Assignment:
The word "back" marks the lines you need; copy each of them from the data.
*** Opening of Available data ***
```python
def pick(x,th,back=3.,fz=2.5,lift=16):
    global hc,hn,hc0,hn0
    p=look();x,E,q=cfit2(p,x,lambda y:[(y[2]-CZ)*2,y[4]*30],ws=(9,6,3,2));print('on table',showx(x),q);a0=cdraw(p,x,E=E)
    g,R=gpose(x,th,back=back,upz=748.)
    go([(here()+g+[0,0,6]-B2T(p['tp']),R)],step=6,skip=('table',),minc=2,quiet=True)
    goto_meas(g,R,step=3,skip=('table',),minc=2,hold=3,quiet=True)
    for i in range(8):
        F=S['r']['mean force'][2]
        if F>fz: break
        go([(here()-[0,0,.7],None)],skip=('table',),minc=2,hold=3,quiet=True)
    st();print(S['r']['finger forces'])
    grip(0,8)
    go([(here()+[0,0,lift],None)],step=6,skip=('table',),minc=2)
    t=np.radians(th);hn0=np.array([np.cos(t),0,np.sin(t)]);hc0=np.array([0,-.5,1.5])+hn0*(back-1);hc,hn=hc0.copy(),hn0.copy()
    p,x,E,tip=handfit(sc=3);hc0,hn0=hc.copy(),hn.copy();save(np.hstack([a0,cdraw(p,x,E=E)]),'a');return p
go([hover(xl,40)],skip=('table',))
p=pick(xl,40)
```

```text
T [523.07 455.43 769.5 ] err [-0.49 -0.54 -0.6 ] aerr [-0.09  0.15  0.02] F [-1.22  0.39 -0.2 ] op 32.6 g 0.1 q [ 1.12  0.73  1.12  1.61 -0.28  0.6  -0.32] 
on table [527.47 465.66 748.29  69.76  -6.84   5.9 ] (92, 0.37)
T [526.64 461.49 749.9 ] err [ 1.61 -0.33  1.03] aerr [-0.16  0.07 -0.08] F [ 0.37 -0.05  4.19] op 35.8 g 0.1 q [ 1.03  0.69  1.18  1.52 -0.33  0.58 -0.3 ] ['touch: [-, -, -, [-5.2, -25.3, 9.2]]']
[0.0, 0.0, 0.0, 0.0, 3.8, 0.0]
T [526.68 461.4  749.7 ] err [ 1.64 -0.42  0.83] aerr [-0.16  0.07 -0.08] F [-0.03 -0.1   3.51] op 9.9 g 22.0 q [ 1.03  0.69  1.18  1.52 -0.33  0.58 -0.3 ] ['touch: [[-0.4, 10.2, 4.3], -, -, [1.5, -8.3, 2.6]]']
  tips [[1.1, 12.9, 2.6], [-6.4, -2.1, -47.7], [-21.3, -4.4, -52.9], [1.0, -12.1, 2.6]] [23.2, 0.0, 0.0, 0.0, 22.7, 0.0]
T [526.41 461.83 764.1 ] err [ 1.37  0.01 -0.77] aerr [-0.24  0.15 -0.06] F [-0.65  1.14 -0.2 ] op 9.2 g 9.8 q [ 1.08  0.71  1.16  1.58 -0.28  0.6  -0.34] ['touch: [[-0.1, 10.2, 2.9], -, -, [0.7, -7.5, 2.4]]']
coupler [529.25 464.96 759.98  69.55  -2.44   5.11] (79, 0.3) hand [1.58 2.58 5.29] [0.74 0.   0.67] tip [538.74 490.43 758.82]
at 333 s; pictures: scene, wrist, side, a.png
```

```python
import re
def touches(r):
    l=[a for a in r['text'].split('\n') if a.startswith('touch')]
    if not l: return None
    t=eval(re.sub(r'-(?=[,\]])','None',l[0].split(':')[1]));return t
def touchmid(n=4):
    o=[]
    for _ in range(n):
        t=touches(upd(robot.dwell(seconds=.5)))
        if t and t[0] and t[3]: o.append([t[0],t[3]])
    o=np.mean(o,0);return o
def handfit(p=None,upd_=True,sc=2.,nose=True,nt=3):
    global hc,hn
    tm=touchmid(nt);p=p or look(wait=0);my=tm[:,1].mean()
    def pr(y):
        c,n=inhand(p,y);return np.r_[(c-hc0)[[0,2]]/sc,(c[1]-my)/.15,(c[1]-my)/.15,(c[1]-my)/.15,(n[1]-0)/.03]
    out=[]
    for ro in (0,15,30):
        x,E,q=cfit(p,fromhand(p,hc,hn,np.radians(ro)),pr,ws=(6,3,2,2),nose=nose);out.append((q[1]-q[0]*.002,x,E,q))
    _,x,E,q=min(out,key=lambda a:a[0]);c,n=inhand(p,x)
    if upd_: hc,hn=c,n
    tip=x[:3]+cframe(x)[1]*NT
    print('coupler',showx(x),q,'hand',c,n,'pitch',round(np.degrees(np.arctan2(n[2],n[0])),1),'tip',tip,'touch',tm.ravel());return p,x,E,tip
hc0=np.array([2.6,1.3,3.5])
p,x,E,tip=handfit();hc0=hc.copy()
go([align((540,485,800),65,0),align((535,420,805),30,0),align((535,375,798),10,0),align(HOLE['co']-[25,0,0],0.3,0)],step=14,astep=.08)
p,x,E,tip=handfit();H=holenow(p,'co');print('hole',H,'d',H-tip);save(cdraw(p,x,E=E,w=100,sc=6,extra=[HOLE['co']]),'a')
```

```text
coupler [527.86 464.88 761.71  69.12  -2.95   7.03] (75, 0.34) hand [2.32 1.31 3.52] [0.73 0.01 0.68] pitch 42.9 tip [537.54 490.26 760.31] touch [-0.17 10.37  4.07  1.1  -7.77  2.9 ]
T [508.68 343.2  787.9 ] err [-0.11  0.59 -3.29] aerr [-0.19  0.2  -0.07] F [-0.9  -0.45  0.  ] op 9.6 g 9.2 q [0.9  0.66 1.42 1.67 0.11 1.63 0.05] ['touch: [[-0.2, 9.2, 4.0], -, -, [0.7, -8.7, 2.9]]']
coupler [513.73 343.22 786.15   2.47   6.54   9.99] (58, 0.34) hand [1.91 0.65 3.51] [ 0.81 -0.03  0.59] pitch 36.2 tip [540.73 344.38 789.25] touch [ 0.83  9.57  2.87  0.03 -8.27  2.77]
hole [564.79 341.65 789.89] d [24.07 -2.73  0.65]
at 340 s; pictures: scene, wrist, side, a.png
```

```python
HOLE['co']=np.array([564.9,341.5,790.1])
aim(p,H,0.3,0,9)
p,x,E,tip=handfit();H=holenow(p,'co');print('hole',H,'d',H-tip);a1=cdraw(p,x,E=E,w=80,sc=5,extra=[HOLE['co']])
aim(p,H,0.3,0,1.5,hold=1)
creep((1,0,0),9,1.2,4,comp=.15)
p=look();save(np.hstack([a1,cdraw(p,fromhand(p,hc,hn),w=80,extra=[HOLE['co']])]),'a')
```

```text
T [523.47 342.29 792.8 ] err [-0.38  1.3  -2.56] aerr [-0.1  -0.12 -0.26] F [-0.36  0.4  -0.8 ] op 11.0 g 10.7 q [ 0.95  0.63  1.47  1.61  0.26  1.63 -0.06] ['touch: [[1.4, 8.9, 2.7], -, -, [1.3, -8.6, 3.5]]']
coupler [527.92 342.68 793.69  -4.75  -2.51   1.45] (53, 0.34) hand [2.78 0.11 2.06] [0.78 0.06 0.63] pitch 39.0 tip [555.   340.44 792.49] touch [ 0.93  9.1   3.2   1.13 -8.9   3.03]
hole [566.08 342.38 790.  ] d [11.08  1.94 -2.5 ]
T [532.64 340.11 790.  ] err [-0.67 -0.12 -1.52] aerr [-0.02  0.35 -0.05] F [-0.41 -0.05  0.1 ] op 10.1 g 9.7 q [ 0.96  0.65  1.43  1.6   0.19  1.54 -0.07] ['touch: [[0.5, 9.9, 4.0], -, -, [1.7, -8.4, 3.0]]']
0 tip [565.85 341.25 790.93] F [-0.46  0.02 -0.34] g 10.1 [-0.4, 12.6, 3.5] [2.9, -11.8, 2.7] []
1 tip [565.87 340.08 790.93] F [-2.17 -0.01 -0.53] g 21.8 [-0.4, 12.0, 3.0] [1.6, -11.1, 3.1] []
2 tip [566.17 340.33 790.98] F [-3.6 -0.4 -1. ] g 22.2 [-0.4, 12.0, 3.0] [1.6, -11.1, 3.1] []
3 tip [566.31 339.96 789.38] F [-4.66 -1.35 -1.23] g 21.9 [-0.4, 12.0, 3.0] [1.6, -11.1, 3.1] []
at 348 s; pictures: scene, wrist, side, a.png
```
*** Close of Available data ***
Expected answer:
def pick(x,th,back=3.,fz=2.5,lift=16):
    g,R=gpose(x,th,back=back,upz=748.)
    t=np.radians(th);hn0=np.array([np.cos(t),0,np.sin(t)]);hc0=np.array([0,-.5,1.5])+hn0*(back-1);hc,hn=hc0.copy(),hn0.copy()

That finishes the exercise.